Alissa se quedó de piedra.
– ¿Qué? ¿Mi identidad?
Alexa respondió con expresión desafiante a la mirada fija de su hermana,
– Tú eres la que tiene título universitario, y necesitaba uno para reunir los criterios de la instancia… pero naturalmente, también tuve que poner tu nombre: si hubiera puesto el mío y lo hubieran comprobado, habrían sabido que lo del título era mentira.
Alissa no salía de su asombro.
– Pero es un fraude…
– Llámalo como quieras -comentó con indiferencia-. Pensé que merecía la pena y decidí probar, pero luego he empezado a salir con una persona.
– ¿Estás saliendo con alguien?
Alissa lo preguntó con tanta sorpresa como alegría. La muerte de Peter, su novio, que había fallecido en el mismo accidente que su hermano, la había amargado hasta el extremo de que no había vuelto a salir con ningún hombre. Alissa comprendió perfectamente su reacción porque ella también lo quería mucho; Peter era el hijo de sus vecinos y había llegado a ser un miembro más de la familia.

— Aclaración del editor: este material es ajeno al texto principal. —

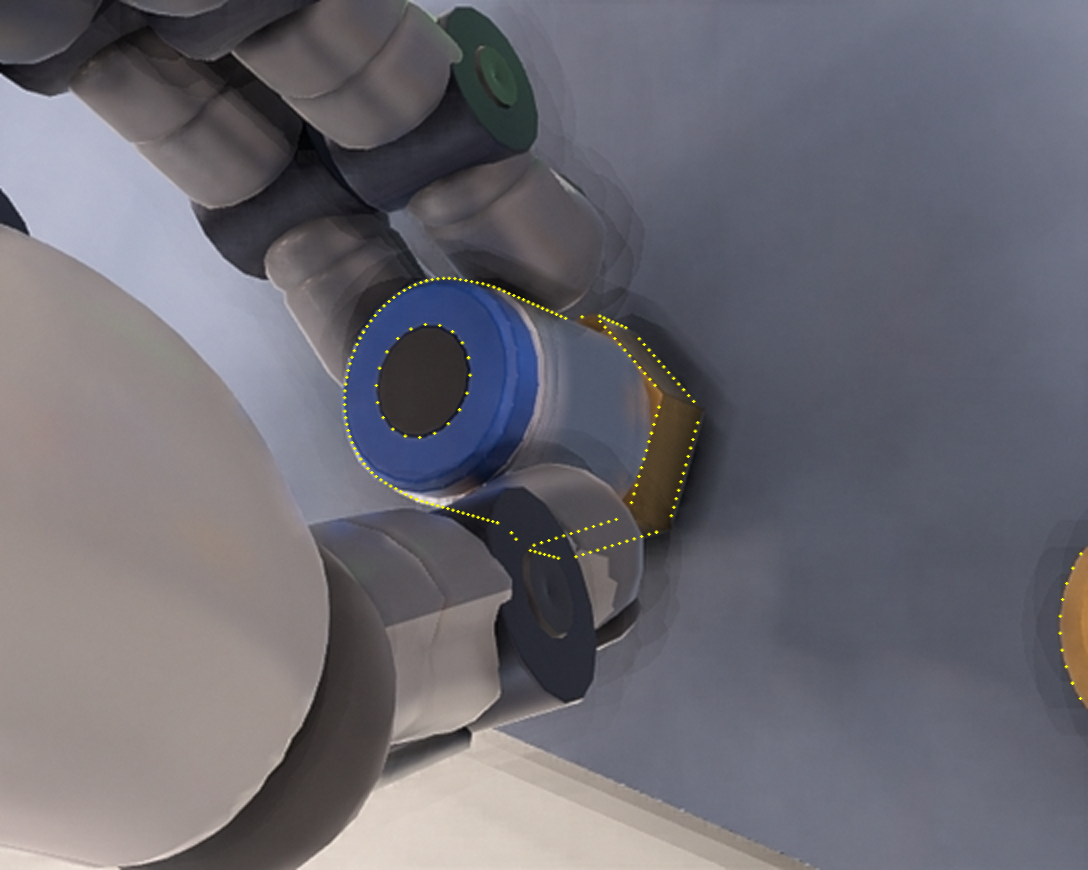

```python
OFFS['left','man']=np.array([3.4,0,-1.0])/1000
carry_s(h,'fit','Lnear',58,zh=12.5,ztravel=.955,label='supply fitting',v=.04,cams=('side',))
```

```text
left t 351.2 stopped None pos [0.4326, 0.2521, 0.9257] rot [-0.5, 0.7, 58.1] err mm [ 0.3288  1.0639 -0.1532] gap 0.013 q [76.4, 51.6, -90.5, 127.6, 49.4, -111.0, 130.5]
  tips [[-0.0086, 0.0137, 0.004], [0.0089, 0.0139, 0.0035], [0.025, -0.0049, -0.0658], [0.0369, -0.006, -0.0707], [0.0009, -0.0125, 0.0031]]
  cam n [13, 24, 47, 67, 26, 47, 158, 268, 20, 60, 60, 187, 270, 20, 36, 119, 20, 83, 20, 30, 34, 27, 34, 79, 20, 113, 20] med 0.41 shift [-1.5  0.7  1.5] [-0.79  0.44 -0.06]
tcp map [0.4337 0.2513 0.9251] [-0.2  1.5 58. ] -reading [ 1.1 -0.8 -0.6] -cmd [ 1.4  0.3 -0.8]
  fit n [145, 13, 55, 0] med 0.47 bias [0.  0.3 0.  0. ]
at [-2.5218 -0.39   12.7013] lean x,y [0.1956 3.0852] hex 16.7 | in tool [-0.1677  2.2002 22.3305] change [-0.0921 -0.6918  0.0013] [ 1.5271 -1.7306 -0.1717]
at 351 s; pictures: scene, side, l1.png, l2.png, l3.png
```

– ¿Que si estoy saliendo con alguien? Si no te hubieras fijado tanto en mi abrigo, habrías notado lo que llevo en el dedo.
Su hermana estiró un brazo y le enseñó un anillo con un rubí y un diamante. Por lo visto, se había comprometido.
– ¿Te vas a casar?
– Y estoy embarazada,
– ¿Embarazada?
Alissa miró el vientre de su hermana, pero no mostraba ningún síntoma de embarazo. Seguía tan liso como siempre.
– ¿Y me lo dices ahora? -continuó.
Alexa hizo una mueca.
– Ya te he dicho que es complicado -se defendió-. Eché la instancia para ese trabajo y no quería que Harry lo supiera…
– ¿Harry?
– Sí, así se llama. Y es un buen partido… un hacendado -contestó-. Les caigo muy bien a todos sus familiares, pero ninguno de ellos entendería que haya aceptado ese trabajo… ni que haya aceptado todo ese dinero con esas condiciones.